The door slammed as William left.

“‘Pon my word, he‧s a sympathetic fellow,” George said.

Luke shook his head. “Jane, pack your things and then come with me. We‧ll take a walk around the town and see what the mood is.” He added with a wink: “Pray put on a pretty gown if you so wish.”

Jane went upstairs to the room that she had not even slept in
yet, and packed the clothes that she had unpacked the day before. She hesitated as she picked up her manuscript. At this point it was only so much ballast, fit only for converting to spills or cutting into strips to curl her hair. But she put it in with her other possessions, if only to remind herself of her former life and of Cassandra.

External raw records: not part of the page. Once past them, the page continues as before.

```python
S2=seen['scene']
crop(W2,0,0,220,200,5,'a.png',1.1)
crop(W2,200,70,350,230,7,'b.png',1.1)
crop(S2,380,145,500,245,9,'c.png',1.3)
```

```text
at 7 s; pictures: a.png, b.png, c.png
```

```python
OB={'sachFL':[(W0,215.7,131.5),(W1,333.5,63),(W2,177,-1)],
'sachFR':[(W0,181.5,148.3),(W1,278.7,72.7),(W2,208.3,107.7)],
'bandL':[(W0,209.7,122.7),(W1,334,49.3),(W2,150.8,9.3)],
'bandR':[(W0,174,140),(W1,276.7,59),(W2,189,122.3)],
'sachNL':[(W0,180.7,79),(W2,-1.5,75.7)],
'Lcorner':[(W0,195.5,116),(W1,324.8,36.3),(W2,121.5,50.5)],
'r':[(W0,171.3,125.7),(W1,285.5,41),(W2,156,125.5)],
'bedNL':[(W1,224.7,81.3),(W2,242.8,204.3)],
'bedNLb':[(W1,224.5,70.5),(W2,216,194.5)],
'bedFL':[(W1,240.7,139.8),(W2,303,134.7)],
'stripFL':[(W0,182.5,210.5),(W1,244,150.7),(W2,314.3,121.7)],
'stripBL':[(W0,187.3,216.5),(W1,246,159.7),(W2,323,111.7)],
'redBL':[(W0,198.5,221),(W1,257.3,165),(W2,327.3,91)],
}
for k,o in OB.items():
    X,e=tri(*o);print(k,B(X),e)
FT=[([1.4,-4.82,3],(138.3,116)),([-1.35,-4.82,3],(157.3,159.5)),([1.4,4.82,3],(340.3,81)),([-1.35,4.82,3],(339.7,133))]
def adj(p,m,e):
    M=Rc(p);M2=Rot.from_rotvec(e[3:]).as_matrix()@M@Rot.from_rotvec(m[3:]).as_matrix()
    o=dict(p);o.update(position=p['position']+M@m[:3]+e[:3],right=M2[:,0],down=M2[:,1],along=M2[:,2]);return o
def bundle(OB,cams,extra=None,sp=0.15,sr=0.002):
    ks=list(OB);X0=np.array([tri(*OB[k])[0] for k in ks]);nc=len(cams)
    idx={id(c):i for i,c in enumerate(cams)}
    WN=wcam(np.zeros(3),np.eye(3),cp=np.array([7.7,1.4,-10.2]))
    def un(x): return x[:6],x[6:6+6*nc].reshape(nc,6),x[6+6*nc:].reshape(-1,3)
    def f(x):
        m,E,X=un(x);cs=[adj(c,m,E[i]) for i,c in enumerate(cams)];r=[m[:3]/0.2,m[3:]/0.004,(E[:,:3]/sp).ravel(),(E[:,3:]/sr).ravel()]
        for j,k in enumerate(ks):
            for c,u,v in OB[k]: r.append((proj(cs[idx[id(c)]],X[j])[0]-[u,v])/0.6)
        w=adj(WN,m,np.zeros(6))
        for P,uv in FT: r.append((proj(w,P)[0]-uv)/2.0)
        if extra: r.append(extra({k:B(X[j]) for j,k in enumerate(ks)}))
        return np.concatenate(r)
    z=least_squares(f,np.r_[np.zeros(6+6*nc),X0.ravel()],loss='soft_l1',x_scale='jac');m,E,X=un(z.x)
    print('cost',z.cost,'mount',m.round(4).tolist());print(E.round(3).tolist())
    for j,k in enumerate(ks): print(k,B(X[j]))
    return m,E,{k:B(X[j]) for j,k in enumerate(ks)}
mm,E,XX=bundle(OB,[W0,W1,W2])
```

Ann, dark shadows under her eyes, arrived yawning to help her with stays and gown, and repacked some of the clothes, complaining that Jane would make yet more ironing for her. Finally, bonnet on, with a muff and gloves she did not need but had to wear so as not to attract attention to herself, Jane arrived downstairs to find Luke giving directions to a group of roughly dressed men who had dragged some boxes and chests into the hall.

“Where will we go?” she asked.

“You‧ll find out tonight.” He raised a hand to her cheek. “But how do you do this day, Miss Austen? You have a certain sleek, satisfied air I‧ve not seen before.”

“I do very well. You look much the same.”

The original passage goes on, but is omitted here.